ARPES spectra of LuSb/GaSb (001) thin films. (a) Bulk three-dimensional Brillouin zone of LuSb and its surface projection showing high-symmetry points. (b) Two-dimensional Fermi surface map near the bulk $\mathrm{\Gamma }$ point showing both holelike $(\beta ,\delta )$ and electronlike $\left(\alpha \right)$ Fermi surface sheets. (c) Two-dimensional map near the bulk $\mathrm{\Gamma }$ point at a binding energy of 0.495 eV illustrating anisotropy of the $\delta$ pocket. (d) E-k spectral map along $\overline{\mathrm{\Gamma }}-\overline{\mathbf{M}}-\overline{\mathrm{\Gamma }}$ as indicated by brown arrows in panel (b). E-k spectral maps along (e) $\overline{\mathbf{M}}-\overline{\mathrm{\Gamma }}-\overline{\mathbf{M}}$ and (f) $\overline{\mathbf{X}}-\overline{\mathrm{\Gamma }}-\overline{\mathbf{X}}$ indicated by blue and red arrows in (c), respectively. Red dotted lines are calculated band dispersions from DFT.

Figure 4

Weak antilocalization and quasi-two-dimensional behavior in LuSb/GaSb (001) thin films. (a) Dependence of FFT frequencies on relative angles between the surface normal and the magnetic field direction and corresponding fits to the 2D Fermi surface model as described in the main text. The angle is defined in the inset. (b) Temperature dependence of conductance at different out-of-plane magnetic fields.

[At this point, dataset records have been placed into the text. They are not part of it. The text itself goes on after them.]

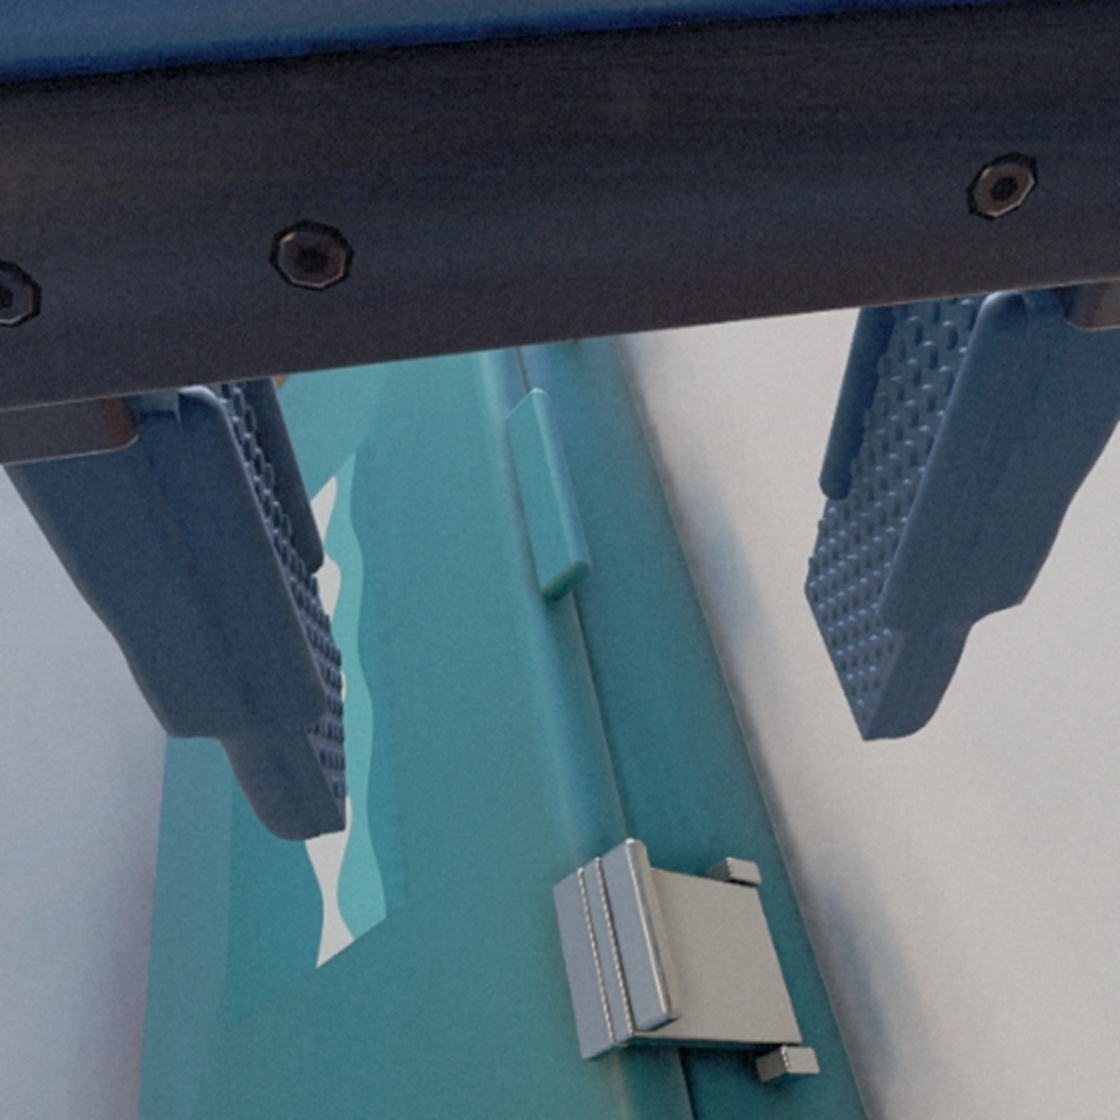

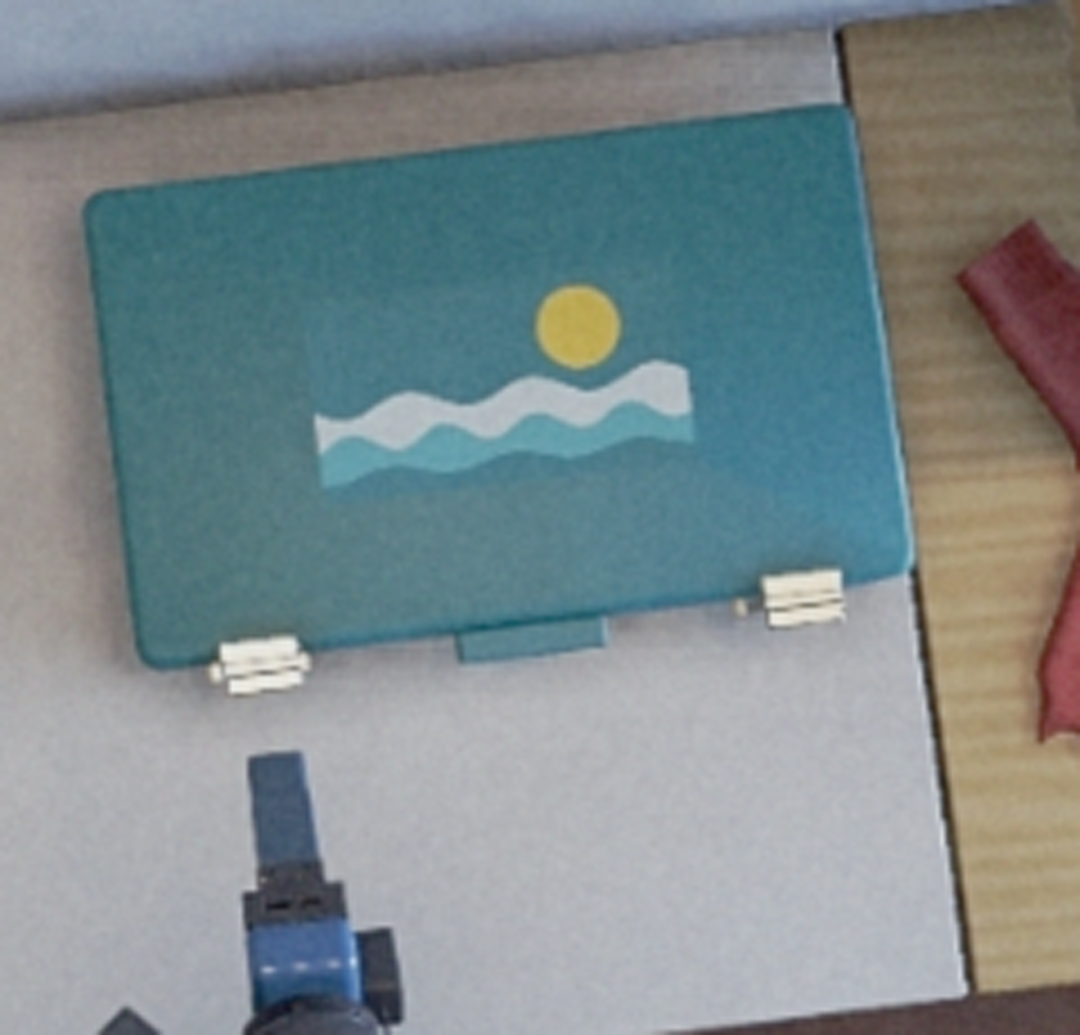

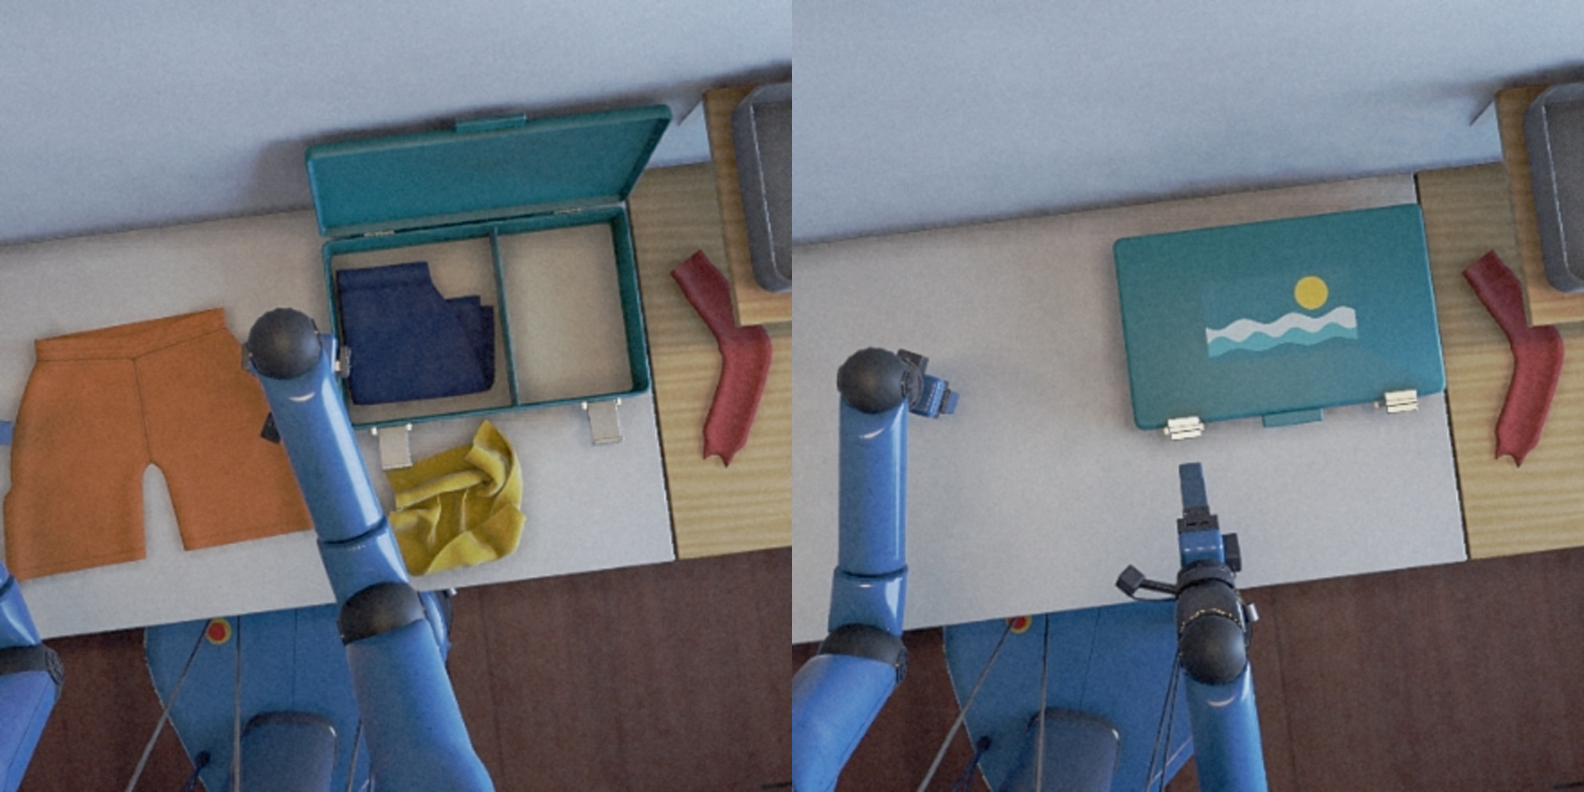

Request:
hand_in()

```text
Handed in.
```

Background colors indicate transport regimes as described in Fig. 2. Fits to quantum corrections to the conductance are shown in dotted black lines. Inset shows the evolution of A, the coefficient of the $ln$(T) term used in the fits, with magnetic field. (c) Evolution of WAL with temperature. Corresponding fits to 2D HLN theory are overlaid as black solid lines. (d) Extracted phase coherence lengths from the fits in (c). Inset shows decrease in the number of channels with increase in temperature as obtained from the same fits in (c). Blue solid line is a fit showing exponential decay in the number of channels with increasing temperature. (e) Inelastic scattering rate as a function of temperature. Blue line is a fit showing ${\mathrm{T}}^n$ dependence ($n=3.47\pm 0.38$) of the inelastic scattering rate.

Figure 5

Angular dependence of weak antilocalization in LuSb/GaSb (001) thin films. (a) Longitudinal resistance as a function of angle between the surface normal and the magnetic field vector. The angle is defined in the inset of Fig. 4. A zoomed-in image between $\pm 0.5$ T, showing positive magnetoresistance due to WAL, is shown in the inset. (b) Same data in (a) plotted as a function of the normal component of the applied magnetic field showing that the WAL scales with the normal component of the magnetic field vector between $\pm 0.05$ T. (c) Parallel field magnetoconductance. Fits to Eq. (2), as described in the text, to the low field magnetoconductance between $\pm 1$ T is shown in blue.